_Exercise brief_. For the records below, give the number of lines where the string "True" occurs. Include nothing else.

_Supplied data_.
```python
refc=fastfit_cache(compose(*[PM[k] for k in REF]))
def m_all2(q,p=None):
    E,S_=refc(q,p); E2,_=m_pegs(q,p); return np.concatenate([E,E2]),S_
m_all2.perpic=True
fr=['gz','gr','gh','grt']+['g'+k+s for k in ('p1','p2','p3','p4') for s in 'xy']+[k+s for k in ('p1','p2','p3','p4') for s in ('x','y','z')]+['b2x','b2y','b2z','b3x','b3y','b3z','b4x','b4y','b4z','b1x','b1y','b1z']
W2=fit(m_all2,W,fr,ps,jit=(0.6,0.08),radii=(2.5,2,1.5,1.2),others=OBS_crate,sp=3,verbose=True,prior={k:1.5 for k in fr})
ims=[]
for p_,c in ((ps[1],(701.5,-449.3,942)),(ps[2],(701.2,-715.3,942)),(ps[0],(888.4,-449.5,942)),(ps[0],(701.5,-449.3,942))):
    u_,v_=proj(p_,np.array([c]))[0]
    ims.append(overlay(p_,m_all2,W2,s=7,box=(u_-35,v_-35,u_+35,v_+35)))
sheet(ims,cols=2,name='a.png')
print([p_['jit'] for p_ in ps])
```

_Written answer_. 2